Heat-related illness range from dangerous (heat stroke) to common (sunburn). From the Centers for Disease Control and Prevention, here are how to recognize and treat them.

Heat stroke

• High body temperature (103 degrees or higher)

• Hot, red, dry or damp skin

• Fast, strong pulse

• Headache

• Dizziness

• Nausea

• Confusion

• Losing consciousness (passing out)

What to do: Call 911 immediately. Once that's done, move the person to a cooler spot, if possible, and apply cool clothes or give them a cool bath. Do not give them anything to drink.

Heat exhaustion

• Heavy sweating

• Cold, pale, and clammy skin

• Fast, weak pulse

• Nausea or vomiting

• Muscle cramps

• Tiredness or weakness

• Dizziness

• Headache

• Fainting (passing out)

What to do: Move to a cooler spot; loosen clothing; apply cool clothes or take a cool bath; sip water.

Heat cramps

• Heavy sweating during intense exercise

• Muscle pain or spasms

What to do: Otherwise, stop all physical activity until cramps go away; move to a cooler spot; drink water or a sports drink. If the cramps last more than an hour, you're on a low-sodium diet or you have heart problems, seek medical attention.

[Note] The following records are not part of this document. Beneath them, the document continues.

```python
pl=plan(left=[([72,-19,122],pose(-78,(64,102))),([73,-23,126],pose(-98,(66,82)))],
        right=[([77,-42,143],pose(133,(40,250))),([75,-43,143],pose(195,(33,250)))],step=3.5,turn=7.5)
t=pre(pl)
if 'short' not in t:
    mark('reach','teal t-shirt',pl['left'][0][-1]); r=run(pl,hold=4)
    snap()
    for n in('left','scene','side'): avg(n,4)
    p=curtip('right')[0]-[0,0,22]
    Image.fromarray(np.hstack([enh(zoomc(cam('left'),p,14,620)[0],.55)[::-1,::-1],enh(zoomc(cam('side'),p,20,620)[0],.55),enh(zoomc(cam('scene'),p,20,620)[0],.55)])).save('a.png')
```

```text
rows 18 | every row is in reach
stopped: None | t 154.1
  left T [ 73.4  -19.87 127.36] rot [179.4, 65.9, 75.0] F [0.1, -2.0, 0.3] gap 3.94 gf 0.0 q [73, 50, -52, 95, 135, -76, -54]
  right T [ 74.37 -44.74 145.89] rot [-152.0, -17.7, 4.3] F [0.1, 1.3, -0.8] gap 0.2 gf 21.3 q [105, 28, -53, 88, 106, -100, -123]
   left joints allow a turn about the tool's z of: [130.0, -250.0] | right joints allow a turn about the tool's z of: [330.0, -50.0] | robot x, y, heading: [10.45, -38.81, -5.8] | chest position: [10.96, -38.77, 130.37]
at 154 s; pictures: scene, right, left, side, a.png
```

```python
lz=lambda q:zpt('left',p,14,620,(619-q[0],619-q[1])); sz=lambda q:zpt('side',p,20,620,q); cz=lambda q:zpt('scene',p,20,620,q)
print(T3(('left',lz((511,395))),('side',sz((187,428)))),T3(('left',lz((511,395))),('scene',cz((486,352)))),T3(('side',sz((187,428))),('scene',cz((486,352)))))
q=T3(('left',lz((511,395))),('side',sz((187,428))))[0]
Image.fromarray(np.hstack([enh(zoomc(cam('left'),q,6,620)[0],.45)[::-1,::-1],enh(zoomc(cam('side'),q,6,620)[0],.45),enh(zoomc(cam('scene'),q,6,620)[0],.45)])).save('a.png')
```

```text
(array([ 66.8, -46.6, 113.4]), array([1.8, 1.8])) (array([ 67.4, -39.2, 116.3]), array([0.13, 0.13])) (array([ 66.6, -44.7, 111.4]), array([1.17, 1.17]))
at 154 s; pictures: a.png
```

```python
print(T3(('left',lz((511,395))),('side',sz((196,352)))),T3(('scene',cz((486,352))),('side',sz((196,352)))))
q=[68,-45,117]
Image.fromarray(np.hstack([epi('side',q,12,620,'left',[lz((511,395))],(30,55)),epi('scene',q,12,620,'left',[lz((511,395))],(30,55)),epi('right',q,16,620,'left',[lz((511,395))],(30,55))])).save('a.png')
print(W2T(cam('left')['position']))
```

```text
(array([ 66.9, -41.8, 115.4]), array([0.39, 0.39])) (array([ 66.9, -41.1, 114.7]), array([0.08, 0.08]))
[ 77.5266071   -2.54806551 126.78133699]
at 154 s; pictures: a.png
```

• Painful, red, and warm skin

• Blisters on the skin

What to do: Get out of the sun until the burn heals; apply cool clothes or take a cool bath; use lotion on burned areas; don't break blisters.

Heat rash

• Red clusters of small blisters that look like pimples on the skin (usually on the neck, chest, groin, or in elbow creases)

What to do: Stay in a cool, dry place; keep the rash dry; use baby powder to soothe the rash.